FINAL AMENDMENTS TO REGULATION 28 OF THE PENSION FUNDS ACT
Following two rounds of public comment during 2021, National Treasury has published the final amendments to Regulation 28 of the Pension Funds Act, 24 of 1956.
Notable amongst the amendments include, but are not limited to:
A limit of 45% for exposure in infrastructure investment. “Infrastructure” is defined as “any asset that has or operates with a primary objective of developing, constructing and/or maintaining physical assets and technology structures and systems for the provision of utilities, services or facilities for the economy, businesses, or the public.”
To further facilitate the investment in infrastructure and economic development, the limit between hedge funds and private equity has been split. There will now be a separate and higher allocation to private equity assets, which is 15% increased from 10%.
The continued prohibition of investment in crypto assets, including in respect of other assets not referred to in Table 1.

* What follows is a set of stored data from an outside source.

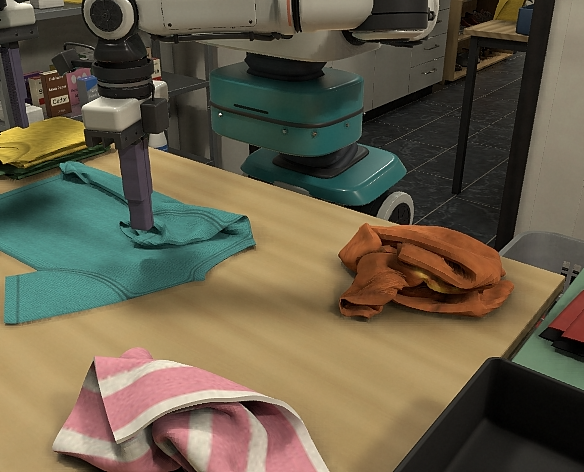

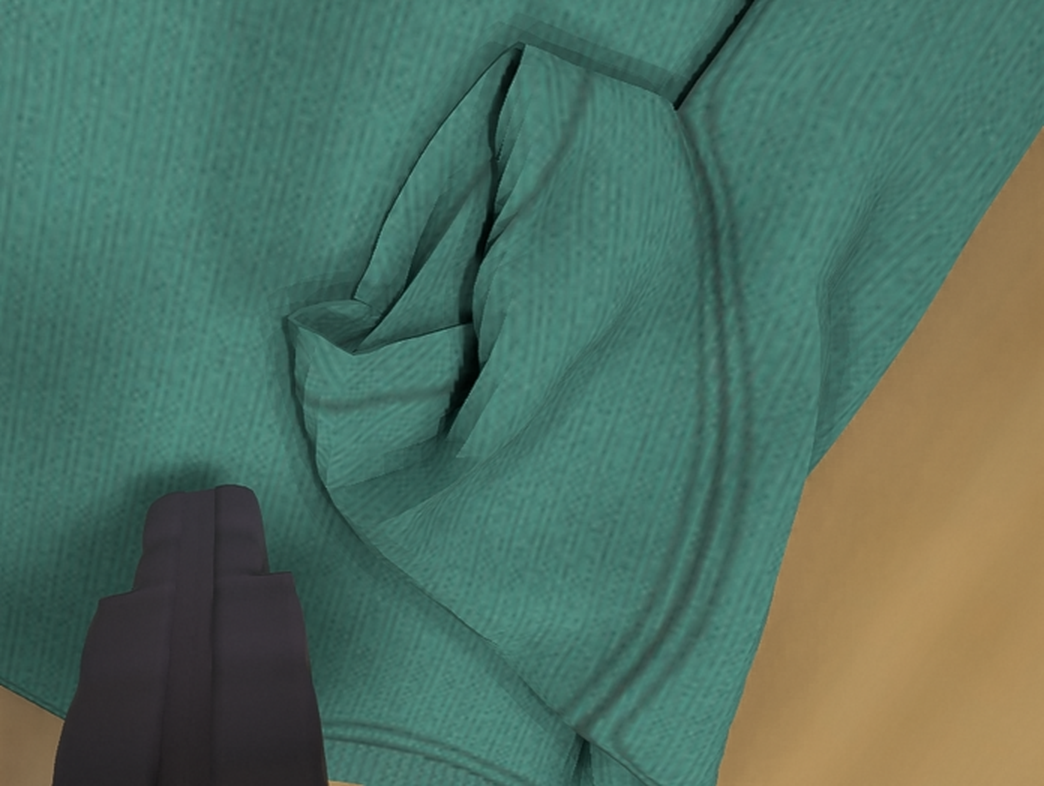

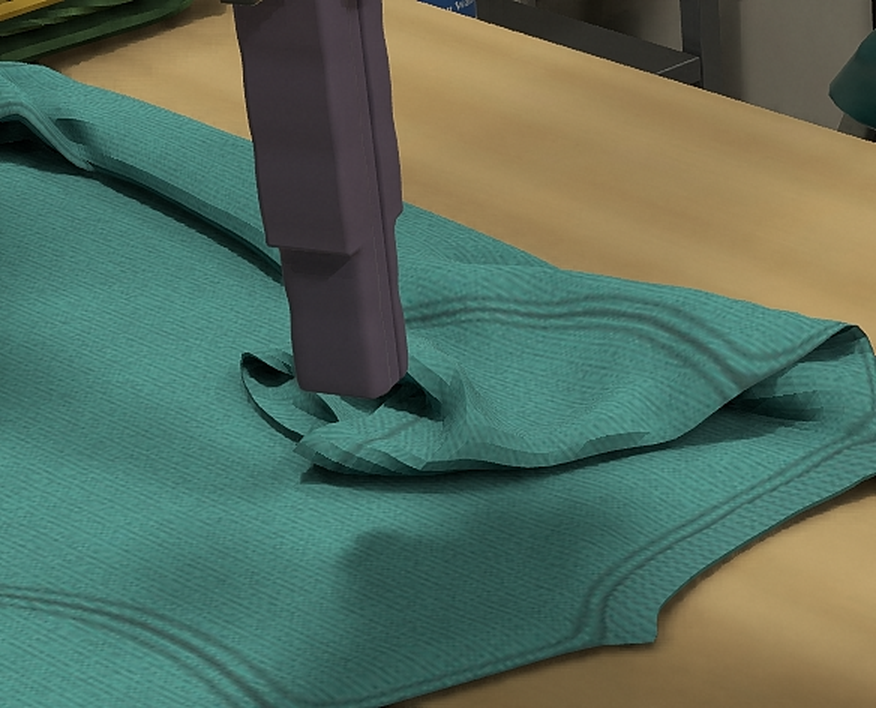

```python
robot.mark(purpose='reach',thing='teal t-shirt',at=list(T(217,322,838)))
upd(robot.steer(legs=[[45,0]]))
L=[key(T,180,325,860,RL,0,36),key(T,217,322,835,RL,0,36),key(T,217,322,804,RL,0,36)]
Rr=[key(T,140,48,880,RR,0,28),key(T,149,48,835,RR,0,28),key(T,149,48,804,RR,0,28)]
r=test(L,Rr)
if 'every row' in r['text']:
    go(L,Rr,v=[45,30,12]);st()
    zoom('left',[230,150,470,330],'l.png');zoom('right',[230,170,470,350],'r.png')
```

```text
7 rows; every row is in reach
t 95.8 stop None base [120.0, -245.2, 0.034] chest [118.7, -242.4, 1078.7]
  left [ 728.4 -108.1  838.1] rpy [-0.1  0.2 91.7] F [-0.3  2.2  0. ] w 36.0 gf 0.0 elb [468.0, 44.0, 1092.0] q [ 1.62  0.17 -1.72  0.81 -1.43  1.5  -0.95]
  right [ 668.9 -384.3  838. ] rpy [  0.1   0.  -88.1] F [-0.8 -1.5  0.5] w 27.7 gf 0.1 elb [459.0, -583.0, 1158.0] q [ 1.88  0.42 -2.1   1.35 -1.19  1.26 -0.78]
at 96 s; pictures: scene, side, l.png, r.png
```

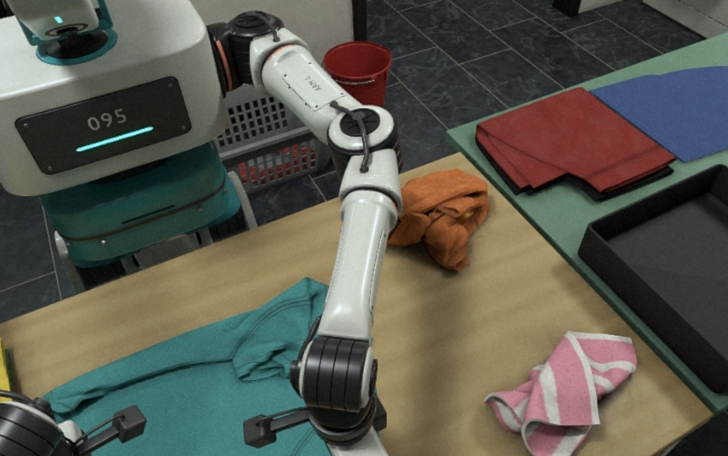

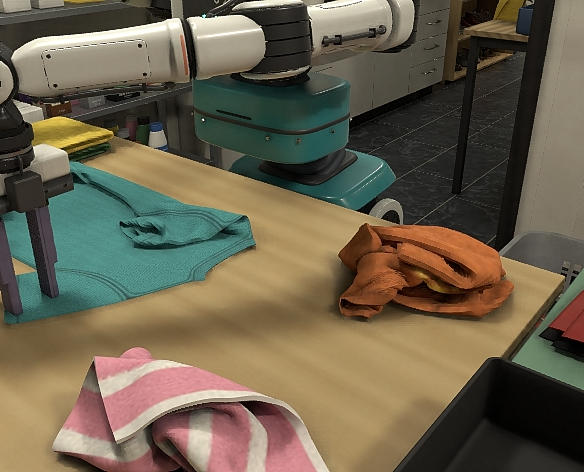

Only investments in CISCA approved hedge funds will be permitted. The reporting exclusion on look-through of CIS and insurance policies has been removed to enable the regulators to collect important statistics on underlying exposures, as part of understanding and monitoring linkages in the financial system and for proactive supervision.
The amendments will take effect on 3 January 2023, to enable regulators and fund managers to comply with the new regulations.
The Financial Sector Conduct Authority (FSCA) is in the process of finalising the standard on reporting requirements aligned to the revised Regulation 28 and will issue it for public comment soon.